En choisissant de se battre, les travailleurs britanniques nous montrent la voie. Depuis des semaines, ils se mobilisent dans les chemins de fer, la poste, le métro, certains ports, des entrepôts Amazon. Alors que Thatcher a laissé au patronat un arsenal législatif pour empêcher les grèves, alors que leur gouvernement est aussi antiouvrier que le nôtre, ils se sont lancés et ont été des centaines de milliers à faire grève.
Dans une Grande-Bretagne qui n’avait plus connu de mouvements d’ampleur depuis des décennies, ces grèves montrent un renouveau de la combativité qui doit nous conforter. Car ici aussi, il est temps de rendre les coups.

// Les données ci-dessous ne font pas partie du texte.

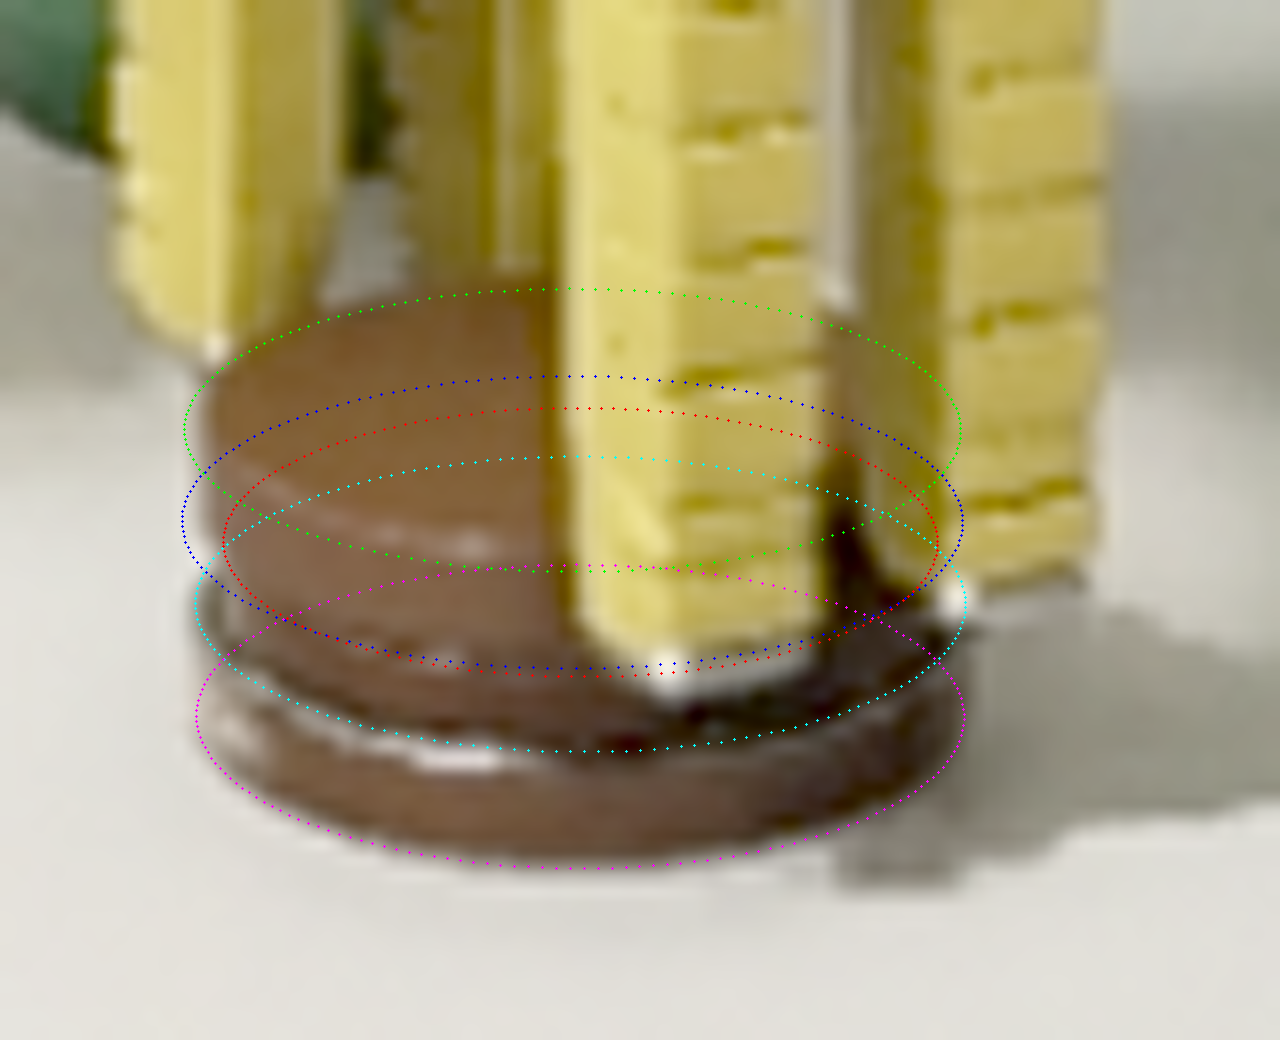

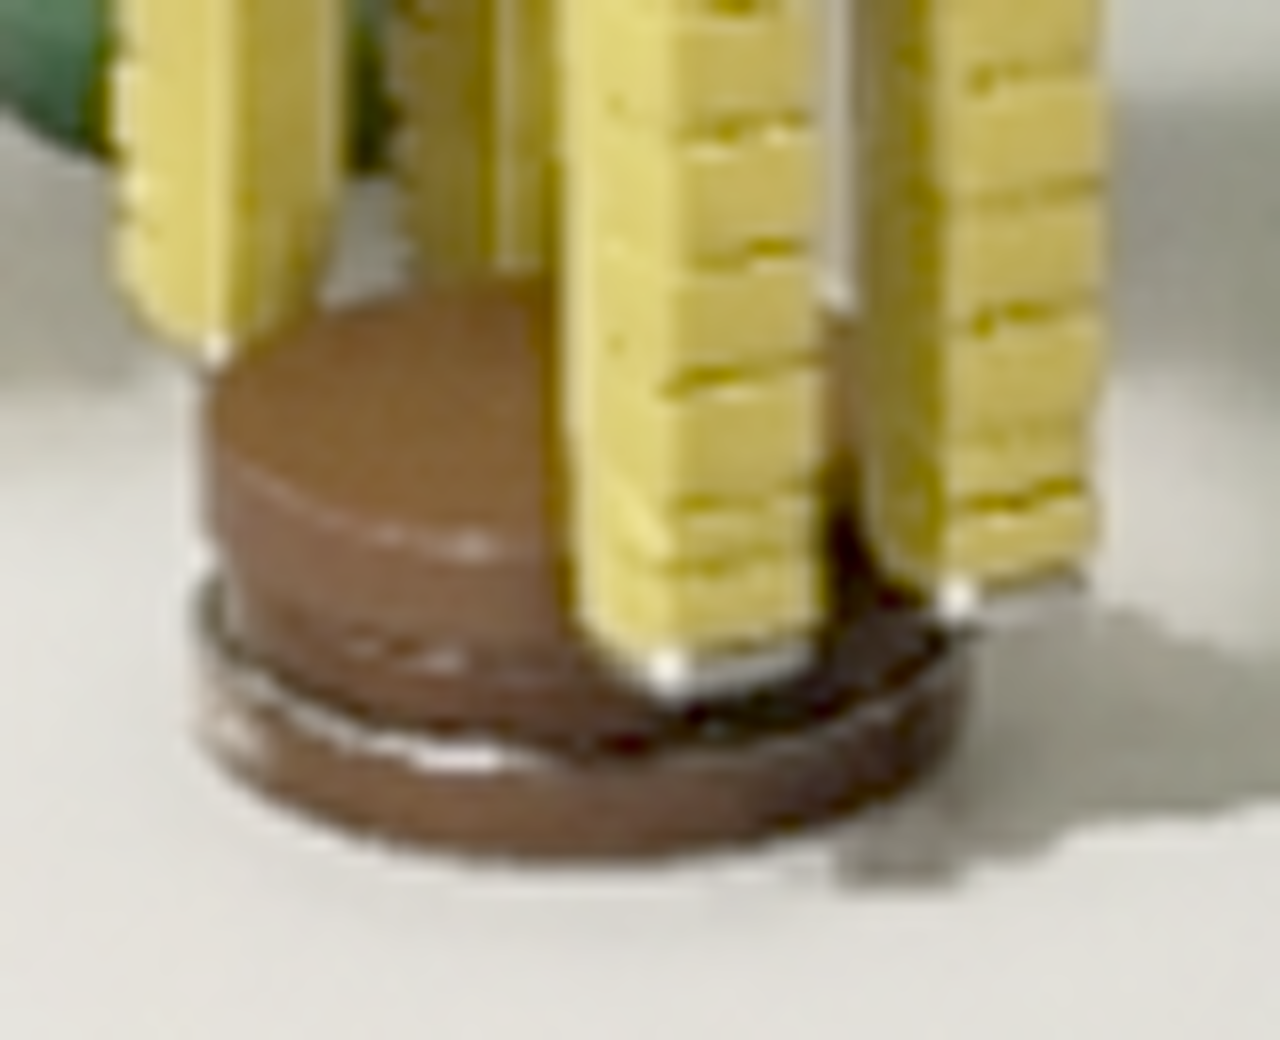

Il ne s’agit pas seulement de se battre pour une taxation des super profits et une meilleure répartition des richesses. Le gouvernement lui-même est prêt à demander une contribution exceptionnelle à TotalEnergies, grand gagnant de l’envolée du cours du pétrole et du gaz. Mais ce sera pour mieux nous imposer de nous serrer la ceinture et cela n'empêchera pas la crise de s’approfondir.
Vu l’ampleur et la gravité des crises qui nous menacent, il faut se battre pour sauver notre peau de travailleurs et l’avenir de toute la société.
Les capitalistes, leur ordre social et leurs politiciens nous ont plongés dans la catastrophe, le chaos économique et la guerre. Tant qu’ils dominent, il est impossible de nous en sortir.
L’urgence est de s’opposer à leur politique en refusant de se sacrifier pour un système aussi fou et de se préparer à contester leur pouvoir. C’est le seul moyen de les empêcher de nuire et d’offrir un avenir viable à la société.